Short-lived pollutants in the Arctic: their climate impact and possible mitigation strategies

P. K. Quinn1, T. S. Bates1, E. Baum2, N. Doubleday3, A. M. Fiore4, M. Flanner5, A. Fridlind6, T. J. Garrett7, D. Koch6, S. Menon8, D. Shindell6, A. Stohl9, and S. G. Warren10 P. K. Quinn et al.

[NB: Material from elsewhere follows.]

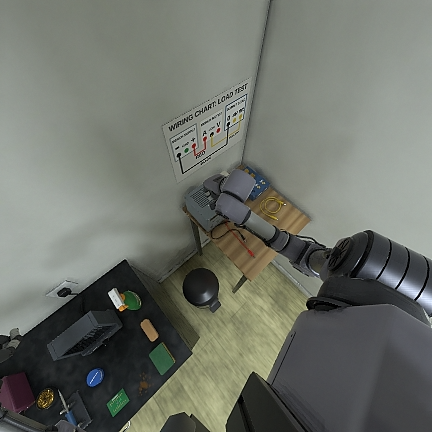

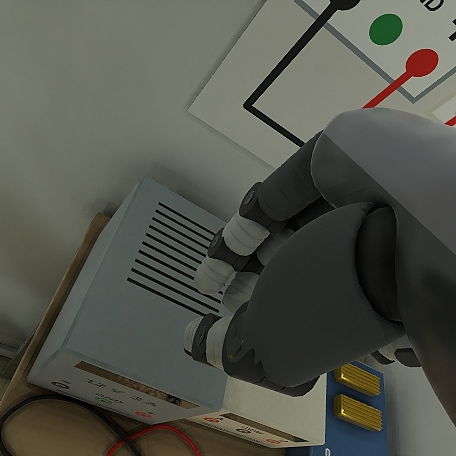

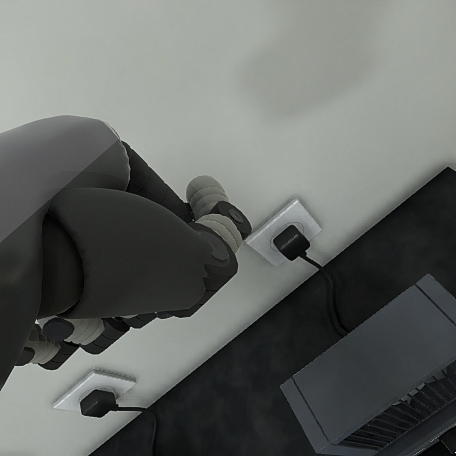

  • 1NOAA Pacific Marine Environmental Laboratory, Seattle, WA, USA
  • 2Clean Air Task Force, Boston, MA, USA
  • 3Carleton University, Ottawa, ON, Canada
  • 4NOAA Geophysical Fluid Dynamics Laboratory, Princeton, NJ, USA
  • 5Advanced Study Program, NCAR, Boulder, CO, USA
  • 6NASA Goddard Institute for Space Sciences, New York, NY, USA
  • 7University of Utah, Salt Lake City, UT, USA
  • 8Lawrence Berkeley National Laboratory, Berkeley, CA, USA
  • 9Norwegian Institute for Air Research, Kjeller, Norway
  • 10University of Washington, Seattle, WA, USA

Abstract. Several short-lived pollutants known to impact Arctic climate may be contributing to the accelerated rates of warming observed in this region relative to the global annually averaged temperature increase. Here, we present a summary of the short-lived pollutants that impact Arctic climate including methane, tropospheric ozone, and tropospheric aerosols. For each pollutant, we provide a description of the major sources and the mechanism of forcing. We also provide the first seasonally averaged forcing and corresponding temperature response estimates focused specifically on the Arctic. The calculations indicate that the forcings due to black carbon, methane, and tropospheric ozone lead to a positive surface temperature response indicating the need to reduce emissions of these species within and outside the Arctic. Additional aerosol species may also lead to surface warming if the aerosol is coincident with thin, low lying clouds. We suggest strategies for reducing the warming based on current knowledge and discuss directions for future research to address the large remaining uncertainties.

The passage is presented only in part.